Learning a new language has its moments.



And as I settle into living in Albania, I've had a couple of mishaps. 



Probably about three of them.



Maybe four.



No, definitely more than four. 



So, this is just one example.



But, first, a little bit of context. 



The world knows this language as Albanian. 



To Albanians, it's known as Shqip.



And it's tough.



There are days when I feel like I am trying to hack a computer code



or line up all the colors on a rubix cube.



Except, in this case, the colorful cubies turn all by themselves.



I say this for good reason.  



Each cubie on this rubix cube represents a word, and that word can change direction at any time.



It can move left or right, up or down.



The words change endings when:



1) something is singular or plural: book or books


2) masculine or feminine: book (masc. in Albanian) or car (feminine in Albanian)


3) definite or indefinite : a book, this book



Plus, you have 5 grammatical cases to contend with.



So, when you speak this unique Indo-European language the words have a power all of their own. 



Moving from sentence to sentence, the same word will change depending on how you use it.



Is it a subject? the object? 



It changes.



And it changes again. 



And again.



You get what I'm saying.



So, something is eventually bound to go wrong when you speak. 



It's just a matter of time. 



Really, the odds are not in your favor.



So, let's get to the intro.




Now that my home is outside of California, what should I say when people ask me where I live?



Sometimes I say, "I lived in California, but I live here now." 



Other times, "I'm from the United States"  or "I'm from Mexico."
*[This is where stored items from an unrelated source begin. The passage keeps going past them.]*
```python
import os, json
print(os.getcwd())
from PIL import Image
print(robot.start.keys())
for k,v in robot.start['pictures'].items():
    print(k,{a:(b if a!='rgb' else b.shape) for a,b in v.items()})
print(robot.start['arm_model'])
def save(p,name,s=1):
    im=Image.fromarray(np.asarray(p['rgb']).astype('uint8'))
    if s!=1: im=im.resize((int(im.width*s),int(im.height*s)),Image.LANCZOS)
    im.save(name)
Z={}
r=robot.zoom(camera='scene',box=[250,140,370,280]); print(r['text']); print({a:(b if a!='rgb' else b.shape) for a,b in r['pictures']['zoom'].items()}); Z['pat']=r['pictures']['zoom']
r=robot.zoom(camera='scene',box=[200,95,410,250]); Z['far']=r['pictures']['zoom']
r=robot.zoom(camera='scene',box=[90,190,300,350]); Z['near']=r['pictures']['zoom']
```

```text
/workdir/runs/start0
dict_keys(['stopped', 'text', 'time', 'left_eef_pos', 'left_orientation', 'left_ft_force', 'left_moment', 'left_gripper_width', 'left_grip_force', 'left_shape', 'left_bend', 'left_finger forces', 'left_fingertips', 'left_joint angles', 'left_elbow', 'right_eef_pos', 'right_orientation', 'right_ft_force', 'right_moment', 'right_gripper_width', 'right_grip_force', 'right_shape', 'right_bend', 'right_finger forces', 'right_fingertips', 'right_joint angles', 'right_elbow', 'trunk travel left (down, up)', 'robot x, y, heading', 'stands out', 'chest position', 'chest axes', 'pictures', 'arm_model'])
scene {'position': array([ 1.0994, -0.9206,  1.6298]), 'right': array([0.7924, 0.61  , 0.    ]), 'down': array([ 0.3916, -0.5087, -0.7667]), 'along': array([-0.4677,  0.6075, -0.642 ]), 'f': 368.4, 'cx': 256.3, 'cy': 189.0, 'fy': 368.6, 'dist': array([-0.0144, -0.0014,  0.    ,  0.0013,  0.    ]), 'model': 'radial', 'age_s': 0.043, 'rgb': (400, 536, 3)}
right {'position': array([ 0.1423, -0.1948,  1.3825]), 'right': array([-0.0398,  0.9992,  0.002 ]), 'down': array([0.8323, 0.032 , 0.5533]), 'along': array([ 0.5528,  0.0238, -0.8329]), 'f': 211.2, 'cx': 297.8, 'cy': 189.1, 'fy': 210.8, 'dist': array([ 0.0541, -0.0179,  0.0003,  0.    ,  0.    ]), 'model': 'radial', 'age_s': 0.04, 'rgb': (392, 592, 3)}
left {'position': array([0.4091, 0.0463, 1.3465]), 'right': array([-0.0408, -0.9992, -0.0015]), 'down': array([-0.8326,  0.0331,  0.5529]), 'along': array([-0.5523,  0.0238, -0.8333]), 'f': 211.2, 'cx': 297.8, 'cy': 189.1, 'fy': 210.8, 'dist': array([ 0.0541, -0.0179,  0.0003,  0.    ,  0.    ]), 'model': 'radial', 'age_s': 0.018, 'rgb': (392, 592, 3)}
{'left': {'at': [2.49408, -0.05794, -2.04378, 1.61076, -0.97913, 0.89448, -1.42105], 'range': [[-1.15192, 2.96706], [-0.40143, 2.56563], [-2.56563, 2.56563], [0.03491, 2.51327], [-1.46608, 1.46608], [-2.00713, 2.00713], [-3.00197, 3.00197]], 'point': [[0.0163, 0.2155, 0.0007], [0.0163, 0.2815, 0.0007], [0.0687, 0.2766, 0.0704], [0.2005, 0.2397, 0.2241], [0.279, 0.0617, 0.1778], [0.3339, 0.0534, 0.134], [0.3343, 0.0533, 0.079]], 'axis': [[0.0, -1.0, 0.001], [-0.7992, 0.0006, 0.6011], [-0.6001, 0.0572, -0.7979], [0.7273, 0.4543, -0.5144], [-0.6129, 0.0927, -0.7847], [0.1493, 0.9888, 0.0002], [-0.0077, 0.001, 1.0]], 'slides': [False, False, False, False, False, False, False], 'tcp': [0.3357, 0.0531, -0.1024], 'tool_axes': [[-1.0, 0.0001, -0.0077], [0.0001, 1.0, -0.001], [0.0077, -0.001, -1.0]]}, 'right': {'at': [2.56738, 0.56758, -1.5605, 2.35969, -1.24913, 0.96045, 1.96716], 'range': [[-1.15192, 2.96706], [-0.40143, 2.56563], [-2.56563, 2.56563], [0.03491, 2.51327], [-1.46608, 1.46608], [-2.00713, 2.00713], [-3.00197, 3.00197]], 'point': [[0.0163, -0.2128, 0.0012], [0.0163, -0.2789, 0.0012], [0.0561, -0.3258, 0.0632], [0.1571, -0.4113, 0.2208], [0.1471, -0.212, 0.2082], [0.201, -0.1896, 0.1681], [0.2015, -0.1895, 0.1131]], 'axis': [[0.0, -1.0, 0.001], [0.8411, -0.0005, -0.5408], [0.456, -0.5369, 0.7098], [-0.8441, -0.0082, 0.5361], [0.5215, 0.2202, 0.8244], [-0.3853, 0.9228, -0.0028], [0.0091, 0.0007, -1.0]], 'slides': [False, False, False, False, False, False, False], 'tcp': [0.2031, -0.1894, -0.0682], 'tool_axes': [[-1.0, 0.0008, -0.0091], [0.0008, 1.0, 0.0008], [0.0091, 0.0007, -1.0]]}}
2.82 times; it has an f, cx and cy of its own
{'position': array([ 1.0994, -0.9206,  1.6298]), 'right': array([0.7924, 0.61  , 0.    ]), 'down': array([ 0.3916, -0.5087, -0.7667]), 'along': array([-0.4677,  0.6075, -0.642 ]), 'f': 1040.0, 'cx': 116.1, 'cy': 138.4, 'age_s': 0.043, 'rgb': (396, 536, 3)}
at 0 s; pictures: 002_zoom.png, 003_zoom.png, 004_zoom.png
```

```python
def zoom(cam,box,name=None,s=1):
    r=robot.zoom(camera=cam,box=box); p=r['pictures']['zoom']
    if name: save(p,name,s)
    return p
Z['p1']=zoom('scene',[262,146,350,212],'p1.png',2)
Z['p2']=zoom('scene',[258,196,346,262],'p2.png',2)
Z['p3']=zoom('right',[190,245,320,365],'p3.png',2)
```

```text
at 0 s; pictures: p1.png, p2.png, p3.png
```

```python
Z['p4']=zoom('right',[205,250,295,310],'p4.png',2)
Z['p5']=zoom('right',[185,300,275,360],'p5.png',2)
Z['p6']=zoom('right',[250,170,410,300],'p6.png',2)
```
But a friend of mine had an interesting perspective, " I think that the world is your home."



Hmmmmm. 



"I like the sound of that."



So, i decided to tweak my intro.



"Hello. My name is Ricardo and I am from earth."



I thought this little change would help me break the ice.



People might even find it funny



and possibly it would make me look interesting. 



But, I didn't get any chuckles.   



In fact, there were blank stares, followed by silence, then more stares, and ending with a few words that I didn't understand.



My intro,


"Pershendetje. Une quhem Ricardo dhe une jam nga ne toke"


which I thought was a correct translation of the above statement, translated to:



"Hello. My name is Ricardo and I am from hell."



I had accidentally added the word "ne" which changed everything to literally mean that I was from the underworld. 



One local remarked during our brief conversation, " You shouldn't say those things. Albanians are very superstitious."



She was not happy and felt that I had really pushed past what was considered appropriate.



To make things worse, by that point I had already told everyone I met:



the baristas at the coffee shop on my corner ( I don't go in there anymore for obvious reasons)


my tailor at the shop downstairs


the water delivery guys



Basically, I went around telling the whole city.



My attempt to portray myself as a global citizen had fallen flat



crashing through the levels of Dante's Inferno



and conjuring images of a crazy foreigner led by six-headed hell hounds while careening down the river Styx.



I know. I'm mixing up my stories.



But, I've learned my lesson. 



Well, kind of.



So, allow me to introduce myself.



"Hello. My name is Ricardo and I am from hell."



Where are you from?



And if you say earth, I got your back. 











 Hello. My name is Ricardo and I am from hell.